Par ailleurs, j’étais super heureuse de refaire le CIGS avec Hakim (ben Hamouda), car nous avions déjà partagé le podium en 2019. L’ambiance est vraiment sympa, il y a toujours une entraide avec les candidats, ce que j’apprécie beaucoup.

Comment t’es-tu entrainée avant la compétition ? As-tu des mentors ou des personnes qui t’ont aidée pour ta préparation ?

Pour cette compétition, je voulais vraiment bien maitriser mes techniques, notamment faire des shots parfaits, utiliser le bon grammage dans le porte filtre et faire une belle extraction pour un résultat optimal en tasse, et dans les cocktails. Beaucoup de café y est passé, j’en ai conscience, c’est pour ça que c’est important de s’entraîner, mais tout en sachant le temps et les efforts que cela prend pour produire du café vert… il ne faut pas l’oublier ! Tout comme pour les spiritueux.

Pour les concours, il y a des champions qui m’inspirent comme Dan Fellow (champion du monde actuel du CIGS) ou Victor Delpierre, champion du monde en 2013.
Par exemple pour la Brewers Cup, j’ai regardé ce que Chad Wang avait fait, et Emi Fukahori qui a gagné en 2018, en présentant un Lorina qu’elle était allée sourcer au Brésil. J’ai eu la chance de la rencontrer à Paris avec Matthieu (Theis), lui aussi champion (NDLR : voir notre interview par ailleurs). J’ai également travaillé avec Tom (Balerin) ; lors de la création de mes cocktails, il m’a donné des retours pertinents qui m’ont permis de progresser.

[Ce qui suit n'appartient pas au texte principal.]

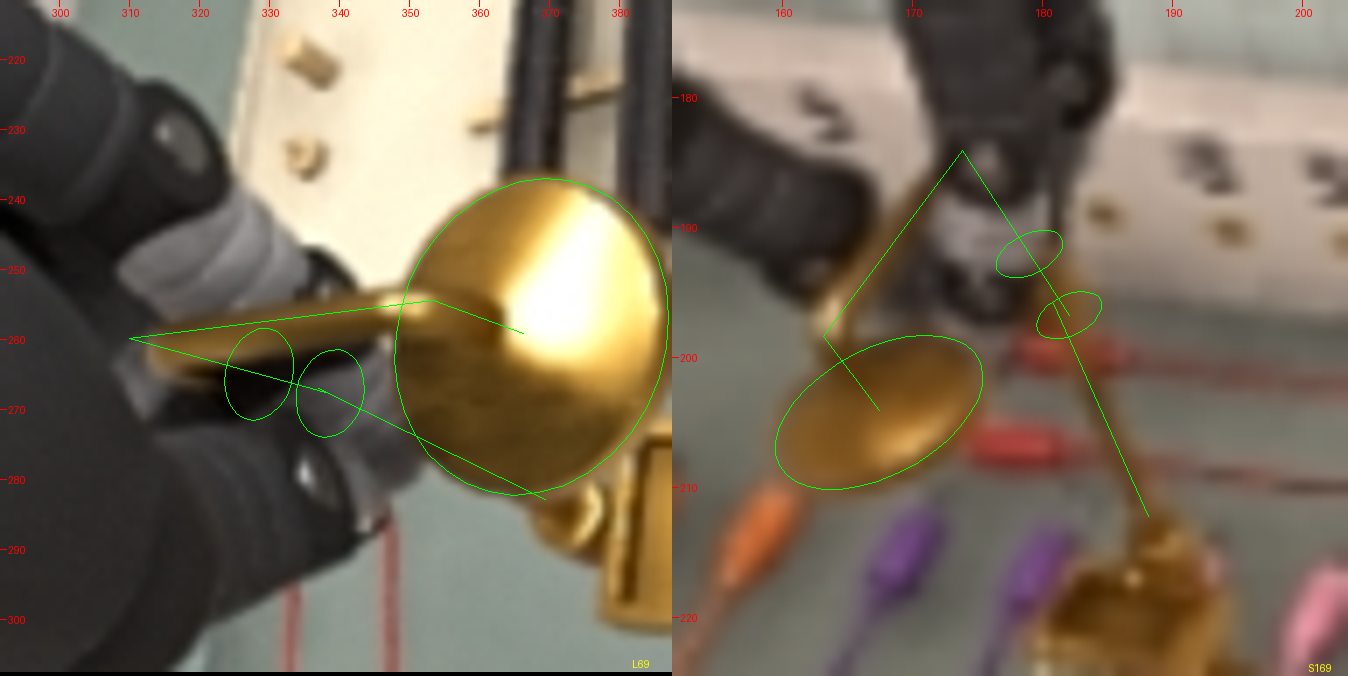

J’ai aussi pris inspiration dans mon histoire personnelle et toutes mes rencontres, et j’aimerais remercier toutes les personnes qui m’ont soutenue lors de ces championnats !

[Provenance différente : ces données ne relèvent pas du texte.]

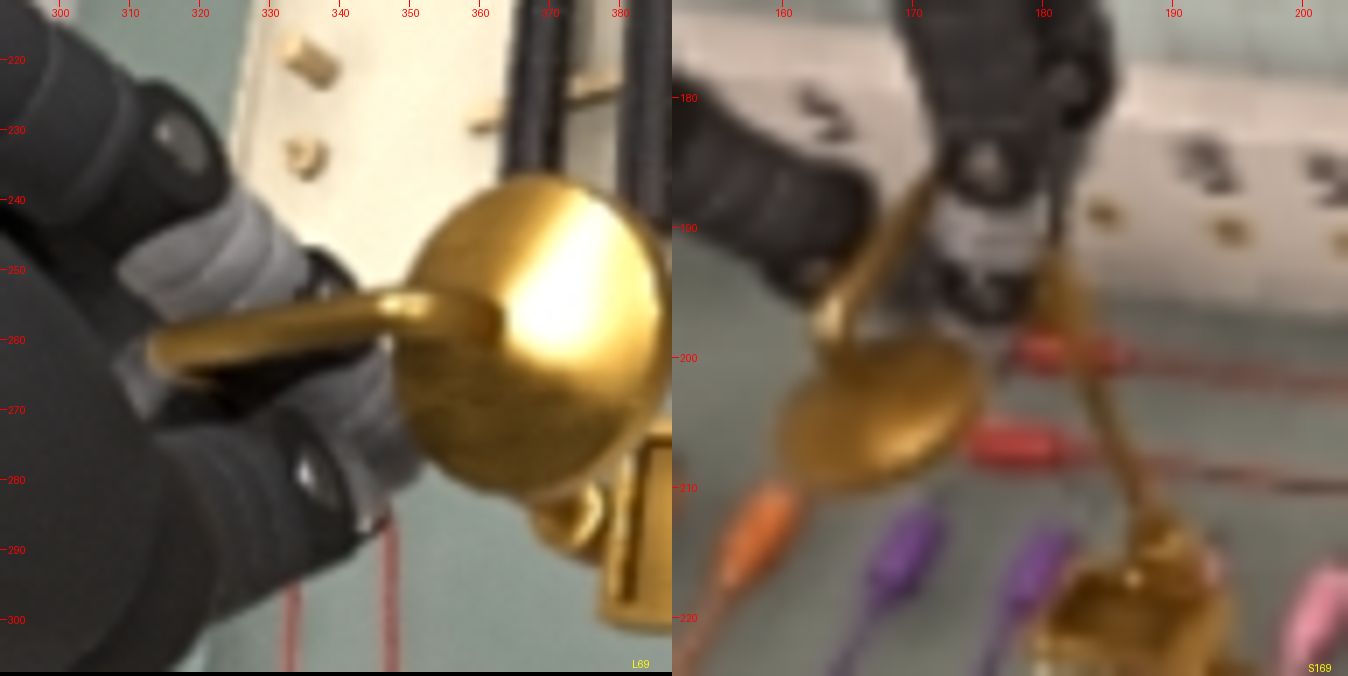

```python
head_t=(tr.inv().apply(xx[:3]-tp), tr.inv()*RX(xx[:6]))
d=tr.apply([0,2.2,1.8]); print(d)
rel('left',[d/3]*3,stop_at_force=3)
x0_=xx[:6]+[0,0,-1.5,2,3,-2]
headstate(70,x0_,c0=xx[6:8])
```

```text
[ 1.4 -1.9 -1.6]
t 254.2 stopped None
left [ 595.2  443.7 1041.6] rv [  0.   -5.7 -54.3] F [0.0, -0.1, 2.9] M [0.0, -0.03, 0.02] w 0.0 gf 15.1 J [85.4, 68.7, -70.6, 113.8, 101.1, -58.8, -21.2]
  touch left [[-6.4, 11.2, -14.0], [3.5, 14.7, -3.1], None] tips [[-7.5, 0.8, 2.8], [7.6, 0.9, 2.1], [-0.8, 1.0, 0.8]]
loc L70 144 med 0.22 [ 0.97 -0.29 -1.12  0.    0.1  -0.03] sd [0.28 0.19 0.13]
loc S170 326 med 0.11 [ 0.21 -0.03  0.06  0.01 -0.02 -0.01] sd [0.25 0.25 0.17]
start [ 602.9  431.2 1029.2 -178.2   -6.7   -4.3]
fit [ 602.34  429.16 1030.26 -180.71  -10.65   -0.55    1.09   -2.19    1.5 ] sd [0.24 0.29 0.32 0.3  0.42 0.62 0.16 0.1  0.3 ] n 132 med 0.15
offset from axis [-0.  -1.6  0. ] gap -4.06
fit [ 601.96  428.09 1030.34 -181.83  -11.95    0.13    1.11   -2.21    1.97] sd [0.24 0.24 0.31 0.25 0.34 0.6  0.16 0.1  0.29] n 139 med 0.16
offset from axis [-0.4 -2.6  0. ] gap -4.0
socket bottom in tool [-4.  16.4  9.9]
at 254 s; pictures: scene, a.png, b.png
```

Comment prépares-tu les Mondiaux ?

Je suis en train de m’organiser pour pouvoir préparer au mieux ces championnats du monde et représenter la France ! Je prends très à cœur cette magnifique opportunité et je donnerai le meilleur pour représenter mon pays dans cette discipline et les valeurs de l’industrie du café de spécialité avec le café que je choisirai.